Alberto Stefani –  Presidente della Regione del Veneto per la coalizione del centrodestra

Zaia salva la Lega. Eletto il leghista Alberto Stefani alla presidenza della Regione. Fratelli d’Italia cresce in percentuale e seggi. Cresce in misura minore anche Forza Italia

La forte flessione nell’affluenza al voto -16,5%  è un segnale d’allarme che deve preoccupare tutti  

Il Centro Destra si riconferma alla guida del Veneto eleggendo il giovane Presidente Alberto Stefani. La scarsa affluenza alle urne penalizza la maggioranza uscente, che registra la riduzione del numero dei propri rappresentanti in laguna. Infatti, rispetto ai quaranta (40) del 2020, la perdita è secca, meno sette (-7) consiglieri. Probabilmente, trentatré (33) saranno i neo-eletti nel centro-destra, restando invariato il totale da ripartire, 49 scranni con vista sul Canal Grande.

Il Centro Sinistra allargato incrementa in consenso e consiglieri rispetto al 2020 (+4).  Le forze alternative potranno contare su quattordici (14) consiglieri anziché i dieci (10) del 2020.   È questo un elemento non solo per la dialettica consiliare dentro Palazzo Ferro Fini versus Palazzi Balbi sede della Giunta Regionale, ma perché l’opposizione sarà in grado di mettere sotto scacco la maggioranza proponendo (se del caso imponendo)  la convocazione obbligatoria di sedute consiliari al fine di discutere argomenti che interessano la società civile, il tessuto produttivo e i cittadini veneti. Il Presidente e gli Assessori non potranno più disertare le “chiamate” della minoranza, snobbandola come spesso ha fatto dal Luca Zaia, se richiesti dovranno essere presenti rispondendo di ciò che stanno facendo, non fanno, oppure hanno omesso di fare.

La new entry è Riccardo Szumski, leader del movimento “Resistere Veneto” con due seggi (+2), la vera sorpresa di queste  elezioni. E’  un medico radiato dall’Ordine, vicino alle posizioni dei No-Vax, ex militante leghista che, per sua stessa ammissione, si colloca politicamente in posizione alla destra della maggioranza uscente.
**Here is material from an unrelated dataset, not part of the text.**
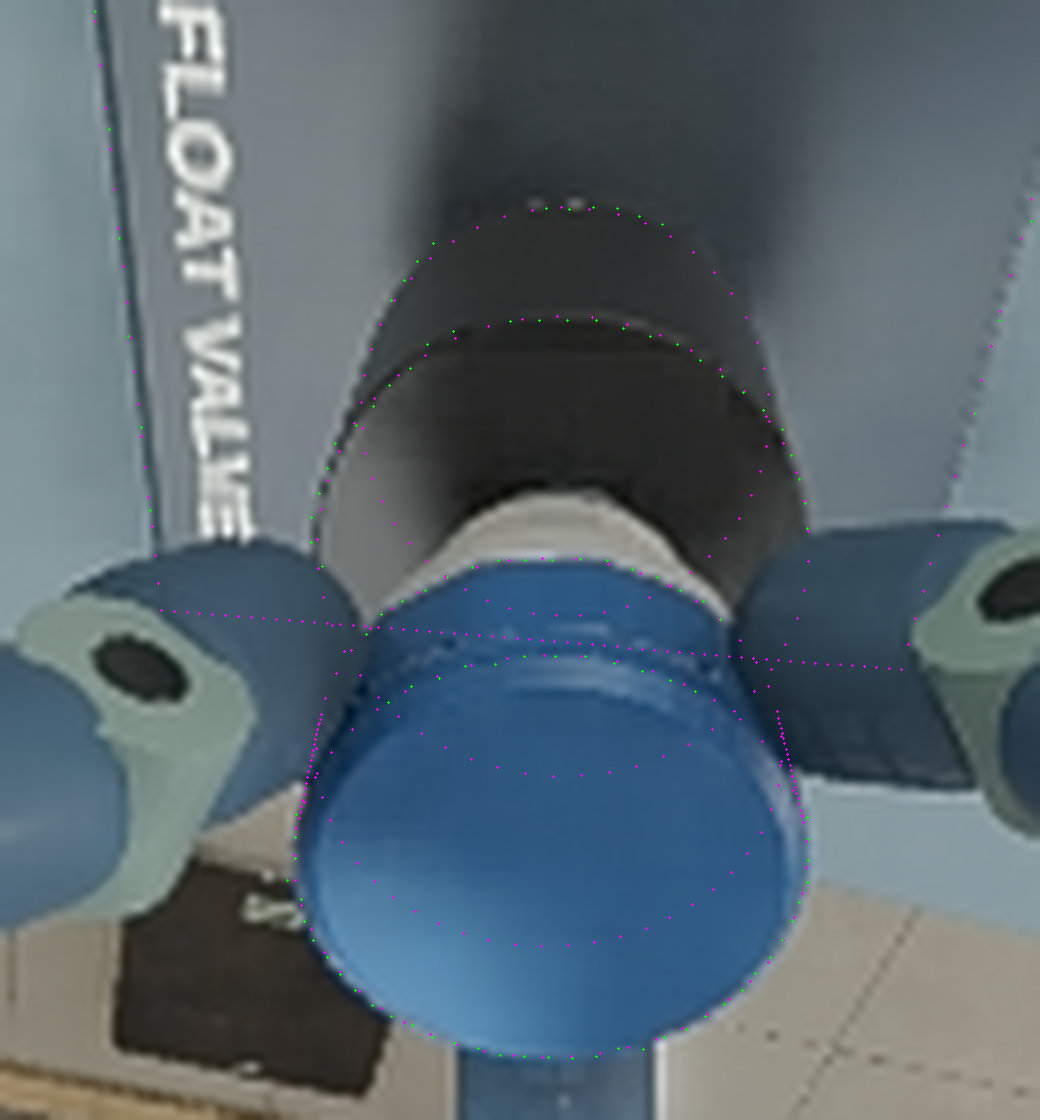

Szumski è stato  sindaco di Santa Lucia di Piave,  è conosciuto per le sue iniziative “venetiste”, dall’uso del dialetto negli atti comunali al costante contrasto verso le celebrazioni civili nazionali.

Il marcato calo della partecipazione al voto in Veneto, meno 16.5%, è un forte campanello d’allarme che deve  preoccupare tutte le forze politiche in campo. La decrescita infelice è, comunque,  una tendenza nazionale che ha riguardato tutte e tre le regioni andate al voto. In media nazionale si è registrato un calo generalizzato,  nel 2020 l’affluenza media era stata del 57.6% nel 2025. 43.6 %.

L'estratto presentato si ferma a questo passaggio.